Without getting too deep into spoilers, the ending of Red River—changed from the magazine story it was based on—is one of my biggest quibbles with the movie. Not necessarily the way the writers chose to wrap up the plot itself, but its abruptness and sudden change of tone. If you’re aiming for redemption, okay, but something still has to be done with all that rage and tension that’s been building for the second half of the film—it’s got to be blown off somehow. It’s a little like watching a fuse burn up to a stick of dynamite and then having it go off with a pop instead of an explosion. In a musical sense, if Dunson has come full circle, shouldn’t we hear his musical theme restored to its original form too? But we don’t; there simply isn’t time. Which possibly begs the question: does it really make sense for Dunson to have come full circle at all?

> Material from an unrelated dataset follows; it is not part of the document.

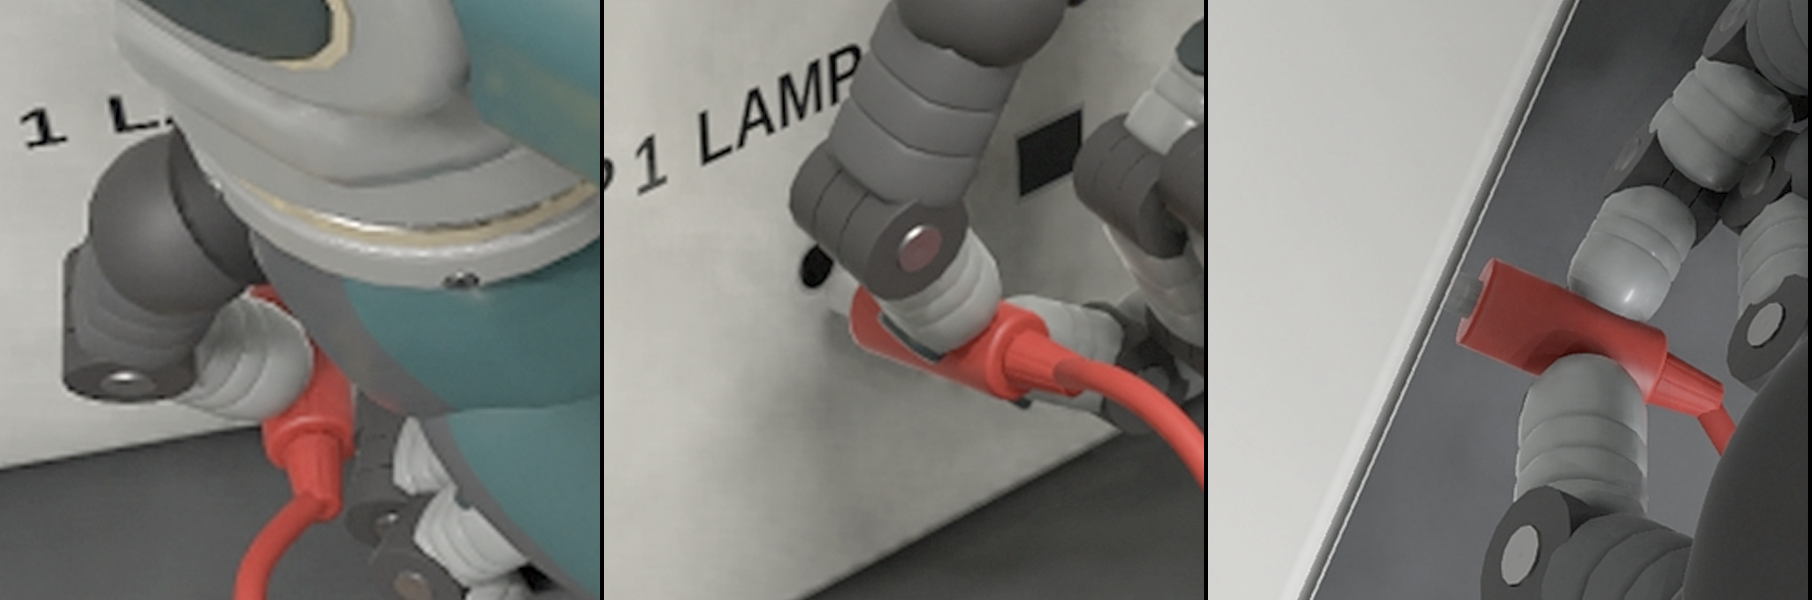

But all of that is hardly Tiomkin’s fault. And what his music does for the film as it stands is really wonderful. For instance, after you’ve listened to the score by itself, if you go back and watch the conversation between Dunson and Tess Millay (Joanne Dru), the scene accompanied by the track “Out of the Past,” you realize that all throughout it Tiomkin is subtly invoking a few bars of the different musical themes, one after another, to match what they’re talking about. I love it when a film score becomes an instrument of storytelling like that. I just hadn’t realized that, under all the noise of bawling cattle, the score of Red River did it so well.